As best is known, the black oropendola is a year-round resident.

===Feeding===

The black oropendola's diet has not been studied but is assumed to include insects, other arthropods, small vertebrates, fruit, and nectar. It usually forages singly or in small groups, and mostly in the forest's higher levels. It has been observed prying apart flowers by opening its bill inside them.

===Breeding===

The black oropendola's breeding season includes February in Panama and spans at least April to June in Colombia.

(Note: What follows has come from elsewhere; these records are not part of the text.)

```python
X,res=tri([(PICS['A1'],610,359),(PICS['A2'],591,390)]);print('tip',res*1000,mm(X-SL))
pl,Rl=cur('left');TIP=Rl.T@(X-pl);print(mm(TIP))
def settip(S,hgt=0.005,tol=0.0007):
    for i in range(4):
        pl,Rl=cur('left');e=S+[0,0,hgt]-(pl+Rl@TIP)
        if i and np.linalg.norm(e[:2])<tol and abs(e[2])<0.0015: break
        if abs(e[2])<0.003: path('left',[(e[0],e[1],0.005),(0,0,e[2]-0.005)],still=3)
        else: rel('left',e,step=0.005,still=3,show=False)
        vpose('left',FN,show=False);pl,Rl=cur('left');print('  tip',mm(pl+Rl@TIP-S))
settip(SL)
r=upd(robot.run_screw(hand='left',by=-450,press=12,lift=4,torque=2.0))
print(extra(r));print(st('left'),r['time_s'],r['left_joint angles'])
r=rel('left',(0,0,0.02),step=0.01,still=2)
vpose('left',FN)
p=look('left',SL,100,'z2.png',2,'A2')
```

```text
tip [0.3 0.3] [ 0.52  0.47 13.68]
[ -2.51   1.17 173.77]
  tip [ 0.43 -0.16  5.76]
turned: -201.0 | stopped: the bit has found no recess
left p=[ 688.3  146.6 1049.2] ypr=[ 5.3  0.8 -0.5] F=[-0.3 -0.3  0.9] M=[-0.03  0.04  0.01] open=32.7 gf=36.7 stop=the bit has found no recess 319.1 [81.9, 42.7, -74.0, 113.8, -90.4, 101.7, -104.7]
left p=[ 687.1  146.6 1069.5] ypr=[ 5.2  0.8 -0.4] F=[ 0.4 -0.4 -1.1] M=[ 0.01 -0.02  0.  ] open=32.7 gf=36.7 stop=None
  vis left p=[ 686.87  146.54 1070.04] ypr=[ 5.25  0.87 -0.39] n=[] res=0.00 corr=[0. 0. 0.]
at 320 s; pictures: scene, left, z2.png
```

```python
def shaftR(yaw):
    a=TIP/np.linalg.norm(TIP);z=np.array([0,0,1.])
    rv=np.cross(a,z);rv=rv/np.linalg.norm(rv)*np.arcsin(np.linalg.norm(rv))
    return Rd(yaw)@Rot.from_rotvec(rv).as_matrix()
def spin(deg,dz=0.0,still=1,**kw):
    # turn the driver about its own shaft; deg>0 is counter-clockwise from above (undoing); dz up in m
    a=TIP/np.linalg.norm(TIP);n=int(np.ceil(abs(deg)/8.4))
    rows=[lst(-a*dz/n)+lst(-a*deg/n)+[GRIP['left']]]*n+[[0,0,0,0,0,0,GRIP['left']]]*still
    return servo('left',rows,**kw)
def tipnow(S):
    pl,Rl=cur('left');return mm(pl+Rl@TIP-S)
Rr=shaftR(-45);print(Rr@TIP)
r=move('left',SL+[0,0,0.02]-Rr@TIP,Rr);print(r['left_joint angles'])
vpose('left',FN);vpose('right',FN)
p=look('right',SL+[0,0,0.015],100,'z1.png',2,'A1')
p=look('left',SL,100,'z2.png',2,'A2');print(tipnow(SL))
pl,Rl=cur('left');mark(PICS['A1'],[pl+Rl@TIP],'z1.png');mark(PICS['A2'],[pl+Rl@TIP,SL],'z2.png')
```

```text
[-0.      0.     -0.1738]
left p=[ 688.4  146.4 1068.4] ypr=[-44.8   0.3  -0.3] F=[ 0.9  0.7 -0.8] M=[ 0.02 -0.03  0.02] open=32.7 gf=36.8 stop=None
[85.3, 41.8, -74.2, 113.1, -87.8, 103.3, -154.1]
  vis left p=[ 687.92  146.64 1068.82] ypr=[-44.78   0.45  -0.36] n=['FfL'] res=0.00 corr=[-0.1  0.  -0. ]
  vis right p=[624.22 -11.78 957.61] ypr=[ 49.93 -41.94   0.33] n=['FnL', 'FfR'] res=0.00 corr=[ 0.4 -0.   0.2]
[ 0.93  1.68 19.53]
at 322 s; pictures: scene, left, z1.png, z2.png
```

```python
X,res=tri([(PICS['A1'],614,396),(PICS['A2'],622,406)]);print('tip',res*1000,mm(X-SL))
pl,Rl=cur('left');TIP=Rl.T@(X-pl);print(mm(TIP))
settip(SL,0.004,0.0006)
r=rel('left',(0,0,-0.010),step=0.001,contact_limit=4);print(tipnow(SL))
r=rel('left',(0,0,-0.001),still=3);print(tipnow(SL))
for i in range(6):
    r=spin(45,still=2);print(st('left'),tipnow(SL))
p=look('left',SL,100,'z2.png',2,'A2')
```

It is believed to be polygynous. It nests colonially, with up to 20 nests in a small area. Males display while singing from a perch by deeply bowing. The nest is a bag or purse with an open top woven from plant fibers and lined with leaves. It is typically hung from the tip of a tree branch. The clutch is believed to be two eggs; they are white or pinkish white with darker markings. The incubation period, time to fledging, and details of parental care are not known.

===Vocalization===

Male black oropendolas display with a "loud song with low-pitched gurgles and high-pitched metallic notes". Another description is a "running-up bubbling together with unmelodious shrieks". The species' call is a "low cruk".

==Status==

The IUCN has assessed the black oropendola as being of Least Concern. Its estimated population of at least 20,000 mature individuals is believed to be decreasing. No immediate threats have been identified. One author considers it "uncommon to locally common". Another states it is "rare and local" in Colombia. It is found in Panama's Darién National Park.